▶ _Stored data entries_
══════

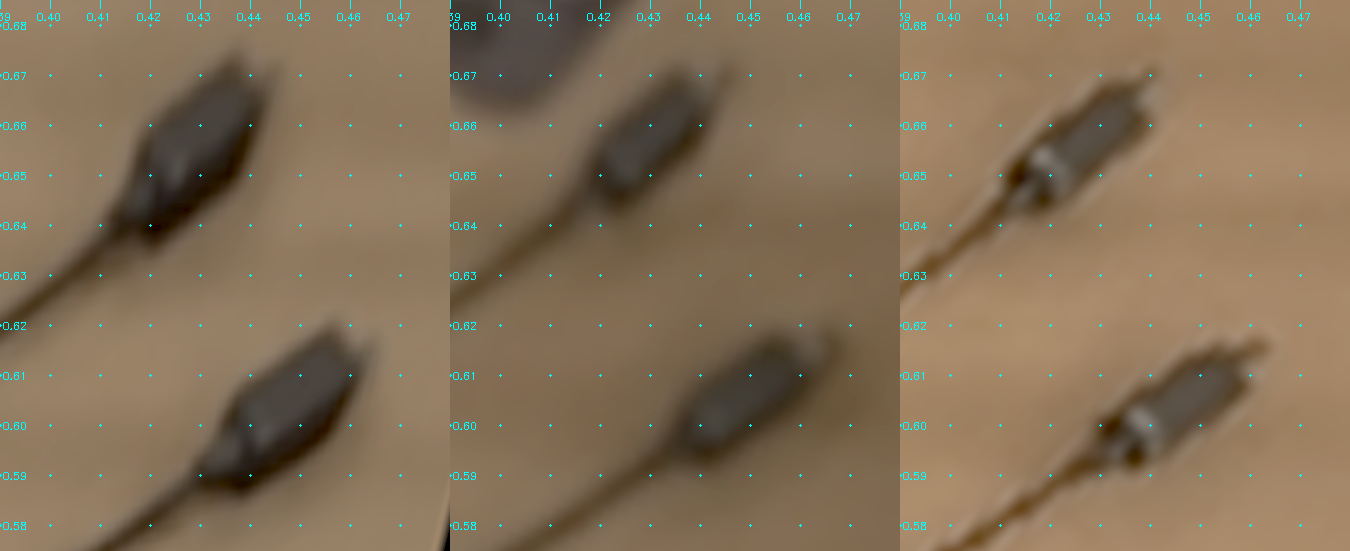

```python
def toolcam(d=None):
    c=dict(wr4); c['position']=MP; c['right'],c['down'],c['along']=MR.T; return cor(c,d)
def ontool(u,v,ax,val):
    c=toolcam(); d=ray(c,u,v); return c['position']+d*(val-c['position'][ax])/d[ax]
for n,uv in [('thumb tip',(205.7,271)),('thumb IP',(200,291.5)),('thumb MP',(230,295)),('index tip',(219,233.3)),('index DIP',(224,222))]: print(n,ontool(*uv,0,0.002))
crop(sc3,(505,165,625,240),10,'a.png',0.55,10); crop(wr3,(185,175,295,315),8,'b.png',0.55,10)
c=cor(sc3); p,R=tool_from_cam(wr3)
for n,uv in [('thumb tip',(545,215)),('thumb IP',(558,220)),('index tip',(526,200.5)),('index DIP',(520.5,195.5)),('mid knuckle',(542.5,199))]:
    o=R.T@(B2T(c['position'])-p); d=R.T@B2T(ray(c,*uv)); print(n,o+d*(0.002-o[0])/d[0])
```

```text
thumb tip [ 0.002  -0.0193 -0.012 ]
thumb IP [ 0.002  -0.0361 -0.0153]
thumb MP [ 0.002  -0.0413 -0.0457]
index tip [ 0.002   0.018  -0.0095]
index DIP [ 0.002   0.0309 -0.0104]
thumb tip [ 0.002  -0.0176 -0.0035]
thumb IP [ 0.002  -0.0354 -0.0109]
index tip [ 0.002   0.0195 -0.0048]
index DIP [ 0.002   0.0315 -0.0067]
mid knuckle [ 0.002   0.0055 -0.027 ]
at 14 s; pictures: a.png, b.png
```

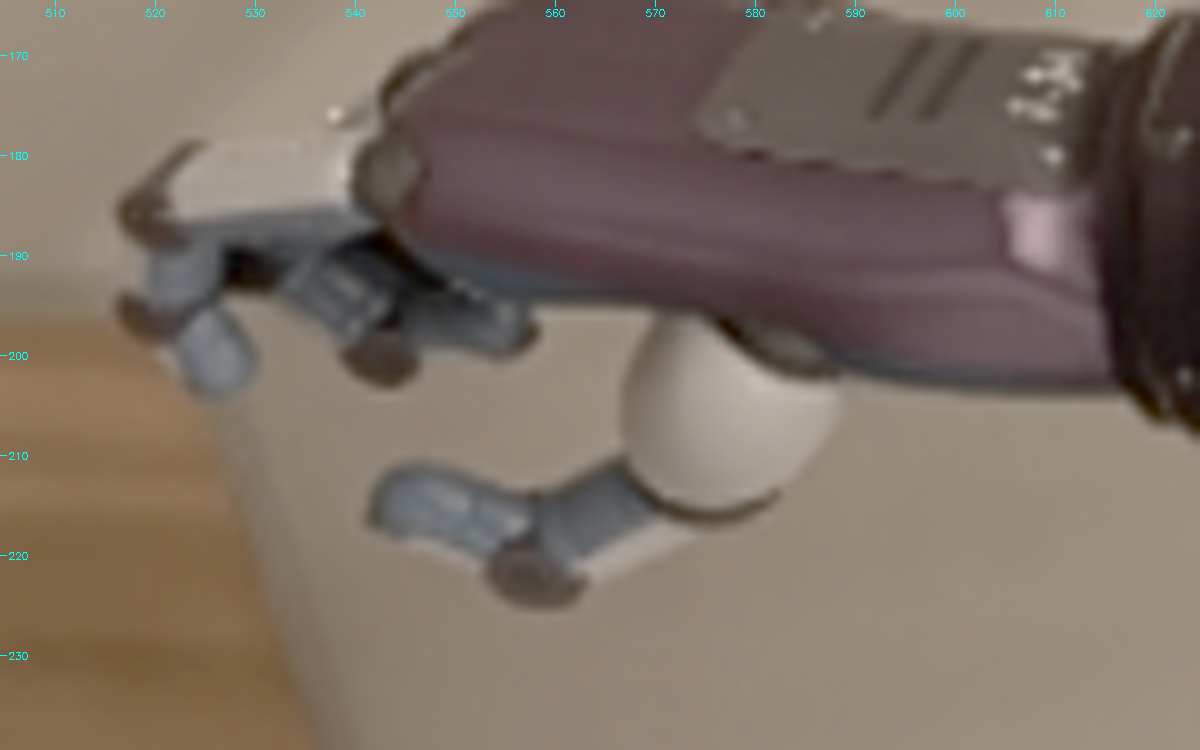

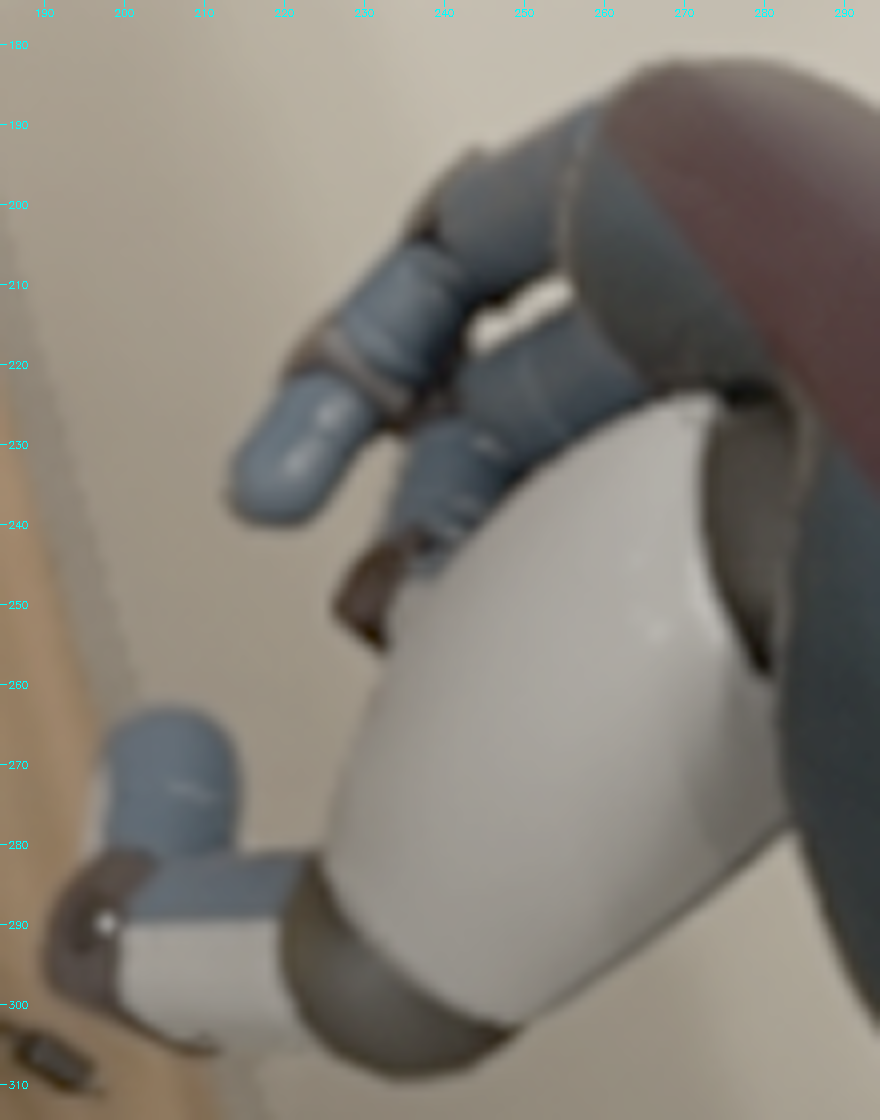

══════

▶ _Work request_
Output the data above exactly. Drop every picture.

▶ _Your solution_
```python
def toolcam(d=None):
    c=dict(wr4); c['position']=MP; c['right'],c['down'],c['along']=MR.T; return cor(c,d)
def ontool(u,v,ax,val):
    c=toolcam(); d=ray(c,u,v); return c['position']+d*(val-c['position'][ax])/d[ax]
for n,uv in [('thumb tip',(205.7,271)),('thumb IP',(200,291.5)),('thumb MP',(230,295)),('index tip',(219,233.3)),('index DIP',(224,222))]: print(n,ontool(*uv,0,0.002))
crop(sc3,(505,165,625,240),10,'a.png',0.55,10); crop(wr3,(185,175,295,315),8,'b.png',0.55,10)
c=cor(sc3); p,R=tool_from_cam(wr3)
for n,uv in [('thumb tip',(545,215)),('thumb IP',(558,220)),('index tip',(526,200.5)),('index DIP',(520.5,195.5)),('mid knuckle',(542.5,199))]:
    o=R.T@(B2T(c['position'])-p); d=R.T@B2T(ray(c,*uv)); print(n,o+d*(0.002-o[0])/d[0])
```

```text
thumb tip [ 0.002  -0.0193 -0.012 ]
thumb IP [ 0.002  -0.0361 -0.0153]
thumb MP [ 0.002  -0.0413 -0.0457]
index tip [ 0.002   0.018  -0.0095]
index DIP [ 0.002   0.0309 -0.0104]
thumb tip [ 0.002  -0.0176 -0.0035]
thumb IP [ 0.002  -0.0354 -0.0109]
index tip [ 0.002   0.0195 -0.0048]
index DIP [ 0.002   0.0315 -0.0067]
mid knuckle [ 0.002   0.0055 -0.027 ]
at 14 s; pictures: a.png, b.png
```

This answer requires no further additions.